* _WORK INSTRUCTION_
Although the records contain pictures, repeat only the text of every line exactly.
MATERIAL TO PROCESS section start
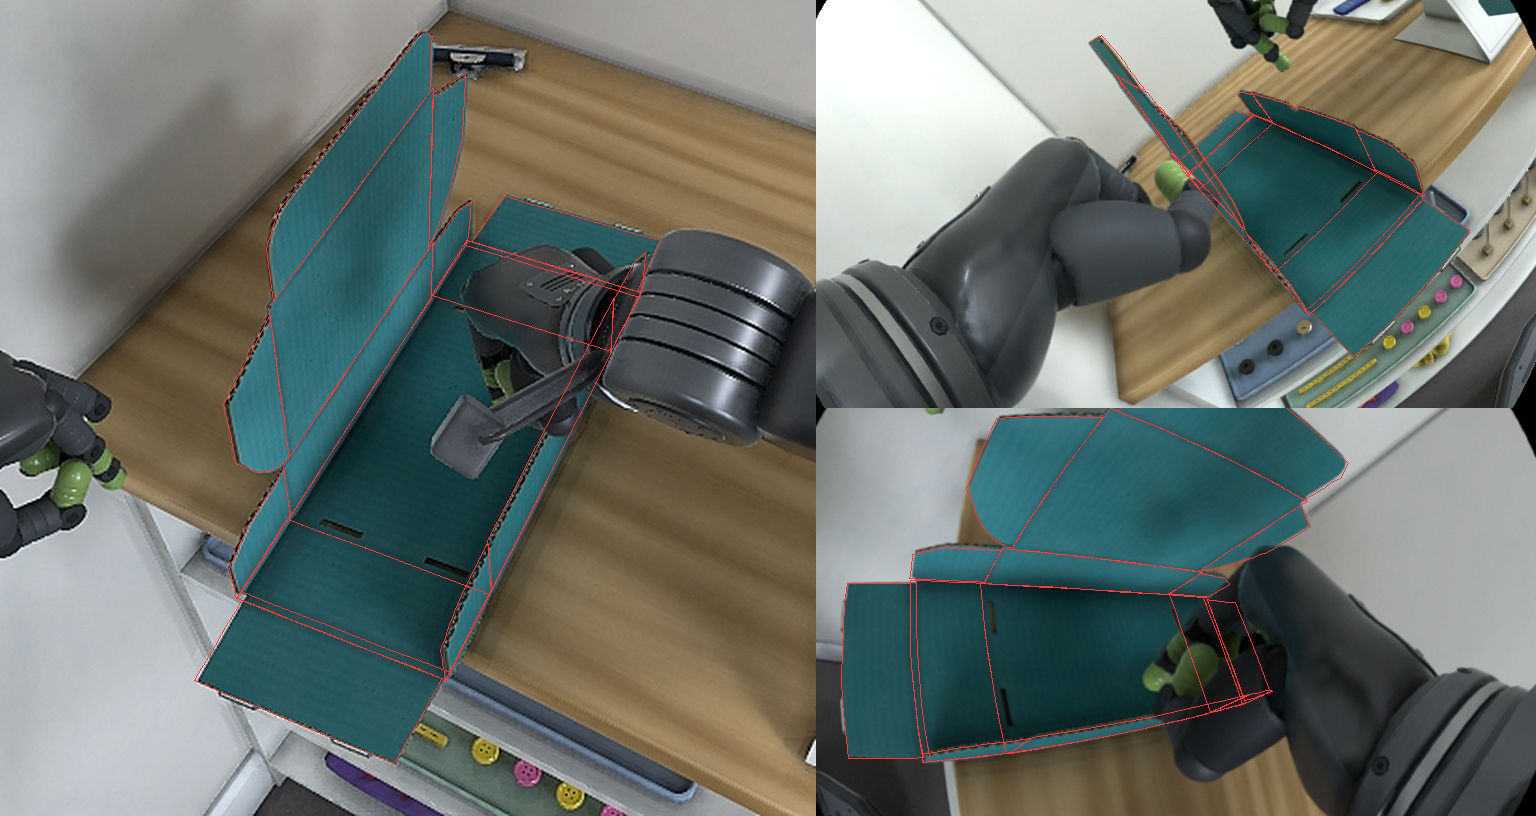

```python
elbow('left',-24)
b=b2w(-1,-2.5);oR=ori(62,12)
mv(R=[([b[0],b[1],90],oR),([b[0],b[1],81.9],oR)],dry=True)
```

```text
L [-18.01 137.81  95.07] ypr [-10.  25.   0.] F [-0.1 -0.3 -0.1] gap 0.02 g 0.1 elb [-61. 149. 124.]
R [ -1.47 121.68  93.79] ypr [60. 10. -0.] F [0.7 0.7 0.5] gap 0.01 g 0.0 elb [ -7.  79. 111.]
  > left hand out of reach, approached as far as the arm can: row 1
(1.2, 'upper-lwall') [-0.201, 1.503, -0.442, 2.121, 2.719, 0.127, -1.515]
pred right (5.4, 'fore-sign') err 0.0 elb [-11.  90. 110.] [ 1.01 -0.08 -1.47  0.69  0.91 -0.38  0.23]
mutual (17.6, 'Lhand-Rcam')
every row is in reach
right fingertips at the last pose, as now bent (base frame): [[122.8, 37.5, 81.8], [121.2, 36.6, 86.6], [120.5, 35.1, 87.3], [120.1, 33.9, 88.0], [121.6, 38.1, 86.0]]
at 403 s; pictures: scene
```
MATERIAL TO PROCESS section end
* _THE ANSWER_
```python
elbow('left',-24)
b=b2w(-1,-2.5);oR=ori(62,12)
mv(R=[([b[0],b[1],90],oR),([b[0],b[1],81.9],oR)],dry=True)
```

```text
L [-18.01 137.81  95.07] ypr [-10.  25.   0.] F [-0.1 -0.3 -0.1] gap 0.02 g 0.1 elb [-61. 149. 124.]
R [ -1.47 121.68  93.79] ypr [60. 10. -0.] F [0.7 0.7 0.5] gap 0.01 g 0.0 elb [ -7.  79. 111.]
  > left hand out of reach, approached as far as the arm can: row 1
(1.2, 'upper-lwall') [-0.201, 1.503, -0.442, 2.121, 2.719, 0.127, -1.515]
pred right (5.4, 'fore-sign') err 0.0 elb [-11.  90. 110.] [ 1.01 -0.08 -1.47  0.69  0.91 -0.38  0.23]
mutual (17.6, 'Lhand-Rcam')
every row is in reach
right fingertips at the last pose, as now bent (base frame): [[122.8, 37.5, 81.8], [121.2, 36.6, 86.6], [120.5, 35.1, 87.3], [120.1, 33.9, 88.0], [121.6, 38.1, 86.0]]
at 403 s; pictures: scene
```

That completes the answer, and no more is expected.